Review of The Green Inferno (2013) by Jeff B — 27 Sep 2015
Fun for whole family - but only if it's the Manson Family - Eli Roth's gross but oftentimes scary exercise in cannibal horror runs the movie gamut from B to Z. You have to hand it to Roth, the brain dead, er, brain child behind gray area, er, gray matter splattering flicks like Cabin Fever, Hostel, and Hostel Part II. At least he's consistent. He ratchets up the nausea factor from 0 to Hero like none other. Vomit, blood, semen, entrails, and excrement fly around the screen so fast and often that it makes medical school autopsy videos look like High School Musical. Oh, he presents much of the carnage with a smile but that doesn't make his style of bloodletting any less sophomoric.
In this R-rated horror flick, group of student activists (Izzo, Ariel Levy, Aaron Burns, et al) travels to the Amazon to save the rain forest and soon discover that they are not alone, and that no good deed goes unpunished.

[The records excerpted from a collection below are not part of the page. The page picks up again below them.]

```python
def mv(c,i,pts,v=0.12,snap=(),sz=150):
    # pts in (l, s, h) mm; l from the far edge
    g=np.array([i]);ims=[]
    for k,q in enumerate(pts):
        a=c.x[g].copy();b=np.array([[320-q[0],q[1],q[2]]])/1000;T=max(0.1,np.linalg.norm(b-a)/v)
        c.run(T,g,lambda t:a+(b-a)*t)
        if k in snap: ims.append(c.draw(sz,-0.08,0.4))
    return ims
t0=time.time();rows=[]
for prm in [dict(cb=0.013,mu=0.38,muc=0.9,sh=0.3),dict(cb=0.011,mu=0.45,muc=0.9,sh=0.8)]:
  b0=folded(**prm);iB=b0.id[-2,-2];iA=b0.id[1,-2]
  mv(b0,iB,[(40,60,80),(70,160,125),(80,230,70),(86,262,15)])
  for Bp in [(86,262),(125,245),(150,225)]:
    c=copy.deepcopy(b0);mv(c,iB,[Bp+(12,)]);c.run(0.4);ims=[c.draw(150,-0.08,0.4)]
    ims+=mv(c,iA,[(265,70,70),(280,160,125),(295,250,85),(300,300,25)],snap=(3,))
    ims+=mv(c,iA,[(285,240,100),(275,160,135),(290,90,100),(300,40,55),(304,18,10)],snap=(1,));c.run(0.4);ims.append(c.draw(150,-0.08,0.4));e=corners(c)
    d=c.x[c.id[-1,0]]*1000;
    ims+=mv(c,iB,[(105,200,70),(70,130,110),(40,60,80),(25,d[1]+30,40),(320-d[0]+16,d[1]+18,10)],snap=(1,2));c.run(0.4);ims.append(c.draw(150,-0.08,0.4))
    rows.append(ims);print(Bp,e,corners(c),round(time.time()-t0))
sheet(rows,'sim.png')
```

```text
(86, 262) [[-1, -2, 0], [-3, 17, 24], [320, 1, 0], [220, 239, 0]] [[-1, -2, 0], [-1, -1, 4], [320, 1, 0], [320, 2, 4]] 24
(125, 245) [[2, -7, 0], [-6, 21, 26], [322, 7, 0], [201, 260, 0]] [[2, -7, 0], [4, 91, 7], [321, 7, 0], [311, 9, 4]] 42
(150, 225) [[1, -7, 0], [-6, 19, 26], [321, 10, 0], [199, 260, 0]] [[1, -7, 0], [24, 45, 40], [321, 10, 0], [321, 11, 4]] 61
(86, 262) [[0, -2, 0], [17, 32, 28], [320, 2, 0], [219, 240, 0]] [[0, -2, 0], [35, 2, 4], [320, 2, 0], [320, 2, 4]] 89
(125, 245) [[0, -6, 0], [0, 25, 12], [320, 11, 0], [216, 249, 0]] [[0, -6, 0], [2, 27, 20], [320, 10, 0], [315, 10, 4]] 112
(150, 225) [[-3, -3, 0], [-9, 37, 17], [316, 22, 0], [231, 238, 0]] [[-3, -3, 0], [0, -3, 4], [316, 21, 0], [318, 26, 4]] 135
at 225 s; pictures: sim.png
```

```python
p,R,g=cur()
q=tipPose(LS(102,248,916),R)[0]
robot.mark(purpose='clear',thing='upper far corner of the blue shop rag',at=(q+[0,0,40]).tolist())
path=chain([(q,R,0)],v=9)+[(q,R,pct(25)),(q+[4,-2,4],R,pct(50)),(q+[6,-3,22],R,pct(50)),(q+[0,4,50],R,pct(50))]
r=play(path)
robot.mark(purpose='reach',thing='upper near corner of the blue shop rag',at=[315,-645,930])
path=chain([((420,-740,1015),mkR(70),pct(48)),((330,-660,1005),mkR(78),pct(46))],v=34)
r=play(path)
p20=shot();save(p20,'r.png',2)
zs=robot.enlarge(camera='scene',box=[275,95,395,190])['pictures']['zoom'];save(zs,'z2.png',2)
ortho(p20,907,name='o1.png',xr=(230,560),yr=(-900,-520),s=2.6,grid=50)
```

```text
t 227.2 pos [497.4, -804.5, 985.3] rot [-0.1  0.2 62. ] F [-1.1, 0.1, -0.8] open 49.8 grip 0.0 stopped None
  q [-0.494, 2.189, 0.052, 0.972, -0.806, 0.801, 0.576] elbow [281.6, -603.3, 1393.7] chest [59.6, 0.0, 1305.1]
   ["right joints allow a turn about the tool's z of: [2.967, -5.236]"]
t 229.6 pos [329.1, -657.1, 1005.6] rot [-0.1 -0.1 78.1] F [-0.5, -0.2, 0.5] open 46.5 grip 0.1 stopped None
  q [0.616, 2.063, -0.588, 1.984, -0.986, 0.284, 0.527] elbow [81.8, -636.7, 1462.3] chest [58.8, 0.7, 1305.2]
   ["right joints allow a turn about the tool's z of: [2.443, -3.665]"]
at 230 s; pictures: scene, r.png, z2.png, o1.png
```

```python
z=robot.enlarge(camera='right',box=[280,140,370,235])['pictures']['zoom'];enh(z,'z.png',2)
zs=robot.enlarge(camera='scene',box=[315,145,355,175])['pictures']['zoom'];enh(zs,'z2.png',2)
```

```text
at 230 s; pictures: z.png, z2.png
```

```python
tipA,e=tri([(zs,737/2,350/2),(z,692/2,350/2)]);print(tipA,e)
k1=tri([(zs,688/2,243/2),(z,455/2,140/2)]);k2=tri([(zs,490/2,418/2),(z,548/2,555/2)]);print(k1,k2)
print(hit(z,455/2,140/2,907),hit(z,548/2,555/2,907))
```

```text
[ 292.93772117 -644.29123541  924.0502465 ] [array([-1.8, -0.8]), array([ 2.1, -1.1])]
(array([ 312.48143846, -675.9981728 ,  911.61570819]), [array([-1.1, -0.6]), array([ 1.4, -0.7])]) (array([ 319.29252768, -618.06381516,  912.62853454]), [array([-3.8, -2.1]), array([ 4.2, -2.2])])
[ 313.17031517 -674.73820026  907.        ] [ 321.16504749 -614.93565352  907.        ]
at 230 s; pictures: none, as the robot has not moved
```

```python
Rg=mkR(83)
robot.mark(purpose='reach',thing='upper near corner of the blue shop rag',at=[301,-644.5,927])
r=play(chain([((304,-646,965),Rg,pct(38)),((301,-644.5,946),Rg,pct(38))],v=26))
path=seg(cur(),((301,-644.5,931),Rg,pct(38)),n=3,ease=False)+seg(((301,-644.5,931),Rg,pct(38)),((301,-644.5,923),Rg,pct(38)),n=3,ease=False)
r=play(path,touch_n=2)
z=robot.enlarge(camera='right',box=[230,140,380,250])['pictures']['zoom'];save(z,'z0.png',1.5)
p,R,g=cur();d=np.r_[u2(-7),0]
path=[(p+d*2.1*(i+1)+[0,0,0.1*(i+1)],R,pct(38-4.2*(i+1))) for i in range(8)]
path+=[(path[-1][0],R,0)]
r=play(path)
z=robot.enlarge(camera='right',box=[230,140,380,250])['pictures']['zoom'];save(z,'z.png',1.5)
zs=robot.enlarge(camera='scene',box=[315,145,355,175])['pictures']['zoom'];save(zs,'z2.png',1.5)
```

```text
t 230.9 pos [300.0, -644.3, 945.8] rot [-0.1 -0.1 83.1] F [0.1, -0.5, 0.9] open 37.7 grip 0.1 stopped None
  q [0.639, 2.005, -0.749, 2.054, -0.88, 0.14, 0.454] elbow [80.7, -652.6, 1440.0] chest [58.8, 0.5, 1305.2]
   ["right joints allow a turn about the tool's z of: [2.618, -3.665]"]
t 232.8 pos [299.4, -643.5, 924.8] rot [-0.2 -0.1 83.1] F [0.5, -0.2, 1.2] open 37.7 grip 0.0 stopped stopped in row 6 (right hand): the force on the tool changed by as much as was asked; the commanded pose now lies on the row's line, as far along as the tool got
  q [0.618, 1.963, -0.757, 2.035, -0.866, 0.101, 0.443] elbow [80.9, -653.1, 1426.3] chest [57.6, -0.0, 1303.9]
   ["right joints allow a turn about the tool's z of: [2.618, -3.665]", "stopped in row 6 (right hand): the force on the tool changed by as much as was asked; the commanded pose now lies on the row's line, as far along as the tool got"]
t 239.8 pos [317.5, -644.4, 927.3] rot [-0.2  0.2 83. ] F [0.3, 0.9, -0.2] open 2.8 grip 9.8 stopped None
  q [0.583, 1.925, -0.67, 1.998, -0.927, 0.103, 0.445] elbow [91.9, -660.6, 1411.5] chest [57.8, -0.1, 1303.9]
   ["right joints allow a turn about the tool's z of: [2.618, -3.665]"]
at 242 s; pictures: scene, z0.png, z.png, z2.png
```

Not only do the Eco-unfriendlies on screen lose their brains, but audiences do a bit by proxy. The cast bleed, scream, and remember their lines on cue but this all matters little under such devoted direction. Still, so far as gross-out horror goes, Roth excels at this sub-genre and earns a dubious crown for somehow keeping the nearly X-rated bedlam below an NC-17 rating for MPAA, ahem, standards.
Bottom line: Hostel Enviornment.
This review of The Green Inferno (2013) was written by Jeff B on 27 Sep 2015.
The Green Inferno has generally received mixed reviews.